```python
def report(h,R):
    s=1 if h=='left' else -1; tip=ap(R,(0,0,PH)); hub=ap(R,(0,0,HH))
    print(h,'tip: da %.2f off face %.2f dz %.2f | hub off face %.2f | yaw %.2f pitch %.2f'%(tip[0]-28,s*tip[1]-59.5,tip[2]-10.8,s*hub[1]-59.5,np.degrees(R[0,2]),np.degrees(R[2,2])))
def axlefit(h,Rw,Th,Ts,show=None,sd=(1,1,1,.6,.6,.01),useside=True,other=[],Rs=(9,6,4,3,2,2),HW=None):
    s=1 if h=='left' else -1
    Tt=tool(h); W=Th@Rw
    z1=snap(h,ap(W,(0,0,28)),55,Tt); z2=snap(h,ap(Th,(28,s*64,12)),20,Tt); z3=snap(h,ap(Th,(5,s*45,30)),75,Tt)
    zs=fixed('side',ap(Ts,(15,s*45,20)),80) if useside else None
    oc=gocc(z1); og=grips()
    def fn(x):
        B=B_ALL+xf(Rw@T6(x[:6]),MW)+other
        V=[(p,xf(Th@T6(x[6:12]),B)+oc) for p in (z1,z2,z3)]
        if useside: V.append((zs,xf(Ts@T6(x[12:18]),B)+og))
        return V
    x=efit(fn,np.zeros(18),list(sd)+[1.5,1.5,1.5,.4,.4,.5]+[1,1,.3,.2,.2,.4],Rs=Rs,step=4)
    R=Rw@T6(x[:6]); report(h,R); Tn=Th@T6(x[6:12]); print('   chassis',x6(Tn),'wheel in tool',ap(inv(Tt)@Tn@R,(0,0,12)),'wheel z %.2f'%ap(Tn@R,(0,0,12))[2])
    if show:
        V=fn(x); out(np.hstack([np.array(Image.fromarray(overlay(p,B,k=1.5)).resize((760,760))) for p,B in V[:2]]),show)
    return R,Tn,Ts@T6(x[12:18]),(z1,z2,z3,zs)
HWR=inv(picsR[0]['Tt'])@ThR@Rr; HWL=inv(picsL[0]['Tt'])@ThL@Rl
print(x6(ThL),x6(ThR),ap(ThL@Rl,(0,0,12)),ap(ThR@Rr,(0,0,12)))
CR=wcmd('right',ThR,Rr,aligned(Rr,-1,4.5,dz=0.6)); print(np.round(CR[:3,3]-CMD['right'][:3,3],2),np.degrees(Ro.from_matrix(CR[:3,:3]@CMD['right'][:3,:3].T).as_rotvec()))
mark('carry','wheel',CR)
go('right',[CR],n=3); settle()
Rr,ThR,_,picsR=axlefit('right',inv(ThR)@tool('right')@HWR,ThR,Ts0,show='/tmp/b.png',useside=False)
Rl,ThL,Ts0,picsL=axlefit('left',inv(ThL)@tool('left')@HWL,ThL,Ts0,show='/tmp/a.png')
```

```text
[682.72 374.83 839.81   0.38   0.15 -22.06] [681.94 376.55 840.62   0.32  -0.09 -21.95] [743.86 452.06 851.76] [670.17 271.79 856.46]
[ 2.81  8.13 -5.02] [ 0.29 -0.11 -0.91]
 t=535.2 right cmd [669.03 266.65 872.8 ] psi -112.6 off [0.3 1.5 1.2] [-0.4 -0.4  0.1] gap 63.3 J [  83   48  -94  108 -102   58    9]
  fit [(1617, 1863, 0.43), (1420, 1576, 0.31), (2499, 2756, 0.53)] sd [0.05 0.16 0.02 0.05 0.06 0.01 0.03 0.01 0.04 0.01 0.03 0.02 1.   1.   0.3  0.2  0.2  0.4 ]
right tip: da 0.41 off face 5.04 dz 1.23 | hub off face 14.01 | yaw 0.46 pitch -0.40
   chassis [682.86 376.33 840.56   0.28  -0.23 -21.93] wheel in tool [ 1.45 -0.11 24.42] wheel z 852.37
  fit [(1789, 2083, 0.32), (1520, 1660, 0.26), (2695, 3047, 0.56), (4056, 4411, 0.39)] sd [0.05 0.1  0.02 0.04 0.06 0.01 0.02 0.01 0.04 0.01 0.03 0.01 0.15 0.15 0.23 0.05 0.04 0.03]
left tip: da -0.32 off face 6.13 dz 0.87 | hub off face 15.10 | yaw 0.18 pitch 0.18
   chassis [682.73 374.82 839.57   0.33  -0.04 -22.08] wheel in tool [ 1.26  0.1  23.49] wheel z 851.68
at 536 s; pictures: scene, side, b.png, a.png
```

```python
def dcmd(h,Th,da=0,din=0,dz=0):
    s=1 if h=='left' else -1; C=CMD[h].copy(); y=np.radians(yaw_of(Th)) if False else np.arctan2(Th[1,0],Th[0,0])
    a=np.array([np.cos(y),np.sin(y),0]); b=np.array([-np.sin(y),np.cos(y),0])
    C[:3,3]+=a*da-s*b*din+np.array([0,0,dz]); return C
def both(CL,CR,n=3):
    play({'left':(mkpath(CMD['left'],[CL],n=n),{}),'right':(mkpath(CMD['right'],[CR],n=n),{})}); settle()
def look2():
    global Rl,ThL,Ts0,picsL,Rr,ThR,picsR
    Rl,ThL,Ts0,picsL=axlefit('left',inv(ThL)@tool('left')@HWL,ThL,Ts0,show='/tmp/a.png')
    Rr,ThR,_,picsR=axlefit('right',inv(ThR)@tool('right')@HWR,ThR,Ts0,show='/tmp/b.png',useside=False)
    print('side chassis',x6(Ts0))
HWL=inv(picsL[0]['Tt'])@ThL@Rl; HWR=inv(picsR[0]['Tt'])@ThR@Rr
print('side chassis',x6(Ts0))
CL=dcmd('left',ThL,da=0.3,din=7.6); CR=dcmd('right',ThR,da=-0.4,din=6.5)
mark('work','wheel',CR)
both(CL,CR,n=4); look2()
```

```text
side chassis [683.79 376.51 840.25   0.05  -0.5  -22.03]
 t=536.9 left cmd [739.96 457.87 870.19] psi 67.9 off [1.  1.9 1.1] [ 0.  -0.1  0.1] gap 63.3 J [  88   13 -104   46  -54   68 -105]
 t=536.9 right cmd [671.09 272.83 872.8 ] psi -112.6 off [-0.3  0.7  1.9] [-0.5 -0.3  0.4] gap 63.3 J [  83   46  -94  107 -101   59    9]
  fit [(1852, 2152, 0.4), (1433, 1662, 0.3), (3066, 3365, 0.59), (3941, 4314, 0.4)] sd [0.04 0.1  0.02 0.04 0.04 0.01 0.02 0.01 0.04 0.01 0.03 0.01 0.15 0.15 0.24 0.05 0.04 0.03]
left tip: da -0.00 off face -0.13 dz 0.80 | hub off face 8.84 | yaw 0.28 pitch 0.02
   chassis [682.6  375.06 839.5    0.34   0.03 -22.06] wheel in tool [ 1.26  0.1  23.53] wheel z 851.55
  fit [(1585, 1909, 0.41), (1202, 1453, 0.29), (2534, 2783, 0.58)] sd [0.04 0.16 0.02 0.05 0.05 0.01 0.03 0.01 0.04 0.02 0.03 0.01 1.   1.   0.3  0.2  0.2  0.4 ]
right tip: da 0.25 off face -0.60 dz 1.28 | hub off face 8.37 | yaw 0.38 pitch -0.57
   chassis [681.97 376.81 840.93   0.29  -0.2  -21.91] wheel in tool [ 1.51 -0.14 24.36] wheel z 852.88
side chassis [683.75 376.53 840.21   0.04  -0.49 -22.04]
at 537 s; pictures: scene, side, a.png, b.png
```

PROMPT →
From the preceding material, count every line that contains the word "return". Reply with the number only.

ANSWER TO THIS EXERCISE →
3